Heritage preservation of this kind engenders intimacy and empathy, even more so in my case. My aunty Daisy Ivin lived across the road and down the hill from Rouse House. She used to clean for ‘old Mr Terry’ and took my cousins and me along in the early 1960s. The black and white television I saw in the living room is still there.
When Windsor Road was diverted in 2010, the Rouse Hill Estate site of Sydney Living Museums was expanded to include an element of natural heritage in a surviving pocket of Cumberland Plain woodland, a section of the original Windsor Road laid down by Governor Macquarie in 1812 where the area’s first watch-house and a tollhouse were located, and the 1888 Rouse Hill schoolhouse. On rainy weekends I played Monopoly in the classroom with my cousins and the children of the school’s sole teacher.
Sydney Living Museums has also developed in partnership with Muru Mittigar at Rouse Hill and built a new freestanding Aboriginal Australian Cultural and Education Centre.
Muru Mittigar has taken up residence at Rouse Hill House & Farm, to facilitate this close working relationship and deliver curriculum-based Aboriginal cultural education programs, teacher training, visitor-orientated cultural programming and curated experiences. This initiative is creating a better understanding of Aboriginal culture in the wider community as visitors learn Darug traditional ways and participate in hands-on experiences such as boomerang throwing, art and the bush tucker investigation and cooking workshops.
By working together, Sydney Living Museums and Muru Mittigar have brought Aboriginal stories and voices to the interpretation of the Rouse Hill site; this includes staff from both organisations welcoming our visitors to the site. Sydney Living Museums
Heritage conservation on the other hand, involving the restoration and repurposing of historic buildings, can make the paths to the past much harder to navigate without resources, intelligence, imagination and effort. The natural heritage, Indigenous heritage and military heritage of Harbour Trust sites have become a maze of prevarications and distractions centred on funding and support for easy options such as more food and beverage outlets. The Harbour Trust is a study in cognitive dissonance, ignoring the world’s oldest continuous living culture and related management of The Biggest Estate on Earth, The Sydney Wars, and two centuries of military heritage, in a desperate search for ideas!
The sites of the Sydney Harbour Federation Trust involve preservation and conservation on a large scale. The Harbour Trust, as it is now known, was formed by an Act of the Australian Parliament in 2001 following a fierce and successful community campaign. The Headland Preservation Group (HPG) led by Linda Bergin and the late Don Goodsir, in conjunction with the Defenders of Sydney Harbour Foreshores whose inaugural chair was indefatigable lawyer Phil Jenkyn, saved former Defence sites on Sydney Harbour from being sold off to private developers. Linda, Don and Phil were each awarded an OAM (Order of Australia Meda) on Australia Day 2010 for their services to the protection and preservation of the environment, particularly heritage sites on the Sydney Harbour foreshore.

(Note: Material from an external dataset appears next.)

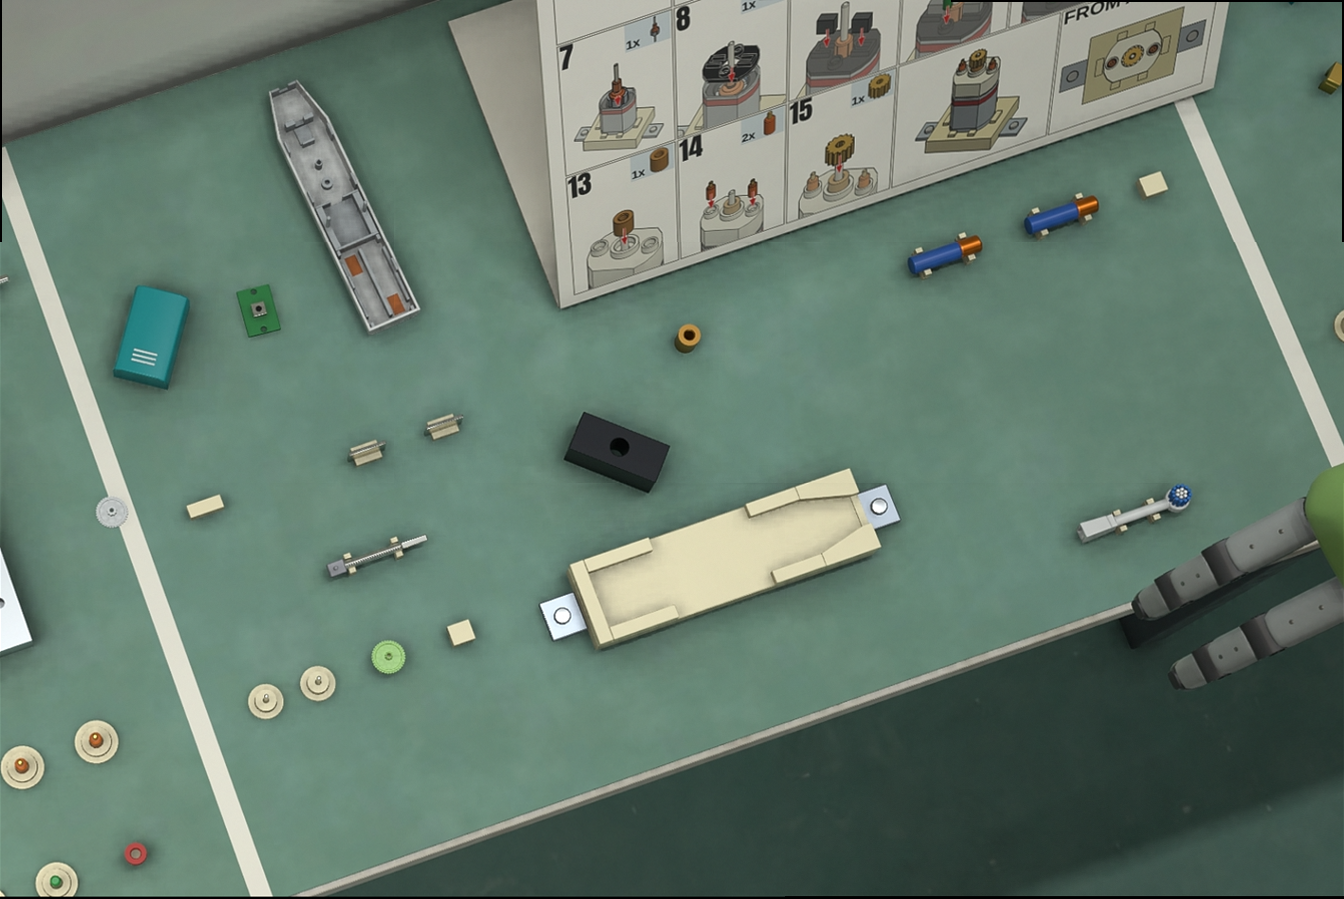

The formation of the Harbour Trust followed years of lobbying by community groups adamant that extraordinary places on Sydney Harbour should be maintained as public spaces and kept safe from redevelopment.
In September 1998, the Commonwealth Government announced the Sydney Harbour Federation Trust (Harbour Trust) – a statutory agency tasked with rehabilitating former Defence and other Commonwealth lands around Sydney Harbour, conserving their natural and built heritage, and returning them to the people of Australia. Quoted from Harbour Trust website.
The Harbour Trust’s founding executive director, Geoff Bailey, an architect, deputy executive director Nick Hollo, an architect and artist, and consulting architect Richard Leplastrier AO and AIA Gold Medal recipient, had responsibility for the repurposing of the buildings and sites to meet the objects legislated in the Sydney Harbour Federation Trust Act:
a) to ensure that management of Trust land contributes to enhancing the amenity of the Sydney Harbour region;
b) to protect, conserve and interpret the environmental and heritage values of Trust land;
c) to maximise public access to Trust land;
d) to establish and manage suitable Trust land as a park on behalf of the Commonwealth as the national government;
e) to co‑operate with other Commonwealth bodies that have a connection with any Harbour land in managing that land;
f) to co‑operate with New South Wales, affected councils and the community in furthering the above objects.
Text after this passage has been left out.